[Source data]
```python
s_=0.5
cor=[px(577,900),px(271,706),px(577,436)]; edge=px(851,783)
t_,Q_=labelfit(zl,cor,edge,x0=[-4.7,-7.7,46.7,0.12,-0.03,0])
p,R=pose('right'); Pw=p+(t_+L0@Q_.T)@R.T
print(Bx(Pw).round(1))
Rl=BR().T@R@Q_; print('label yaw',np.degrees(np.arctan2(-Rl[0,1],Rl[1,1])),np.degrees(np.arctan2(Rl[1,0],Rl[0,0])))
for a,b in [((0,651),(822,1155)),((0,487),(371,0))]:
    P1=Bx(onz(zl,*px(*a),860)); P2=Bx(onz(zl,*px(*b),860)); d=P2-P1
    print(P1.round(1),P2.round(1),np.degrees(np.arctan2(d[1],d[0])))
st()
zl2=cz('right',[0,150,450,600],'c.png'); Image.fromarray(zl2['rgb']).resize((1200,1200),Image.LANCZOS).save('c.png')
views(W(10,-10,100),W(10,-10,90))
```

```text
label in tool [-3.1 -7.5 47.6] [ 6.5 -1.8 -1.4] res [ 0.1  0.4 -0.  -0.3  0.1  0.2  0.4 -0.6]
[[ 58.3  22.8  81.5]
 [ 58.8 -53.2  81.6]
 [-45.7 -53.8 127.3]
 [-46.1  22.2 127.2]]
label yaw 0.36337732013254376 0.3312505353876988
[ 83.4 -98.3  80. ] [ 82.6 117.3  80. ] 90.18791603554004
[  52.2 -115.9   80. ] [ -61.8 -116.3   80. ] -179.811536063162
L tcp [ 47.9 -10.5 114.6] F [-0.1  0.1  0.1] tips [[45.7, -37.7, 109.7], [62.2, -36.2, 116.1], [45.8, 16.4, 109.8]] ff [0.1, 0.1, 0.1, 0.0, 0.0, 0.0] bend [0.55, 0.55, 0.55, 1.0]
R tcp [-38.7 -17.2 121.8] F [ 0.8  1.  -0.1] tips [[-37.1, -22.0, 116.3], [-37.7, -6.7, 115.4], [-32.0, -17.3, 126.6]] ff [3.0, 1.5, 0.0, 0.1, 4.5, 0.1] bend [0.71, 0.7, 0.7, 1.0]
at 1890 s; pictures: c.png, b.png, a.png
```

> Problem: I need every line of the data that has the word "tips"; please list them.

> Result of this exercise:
L tcp [ 47.9 -10.5 114.6] F [-0.1  0.1  0.1] tips [[45.7, -37.7, 109.7], [62.2, -36.2, 116.1], [45.8, 16.4, 109.8]] ff [0.1, 0.1, 0.1, 0.0, 0.0, 0.0] bend [0.55, 0.55, 0.55, 1.0]
R tcp [-38.7 -17.2 121.8] F [ 0.8  1.  -0.1] tips [[-37.1, -22.0, 116.3], [-37.7, -6.7, 115.4], [-32.0, -17.3, 126.6]] ff [3.0, 1.5, 0.0, 0.1, 4.5, 0.1] bend [0.71, 0.7, 0.7, 1.0]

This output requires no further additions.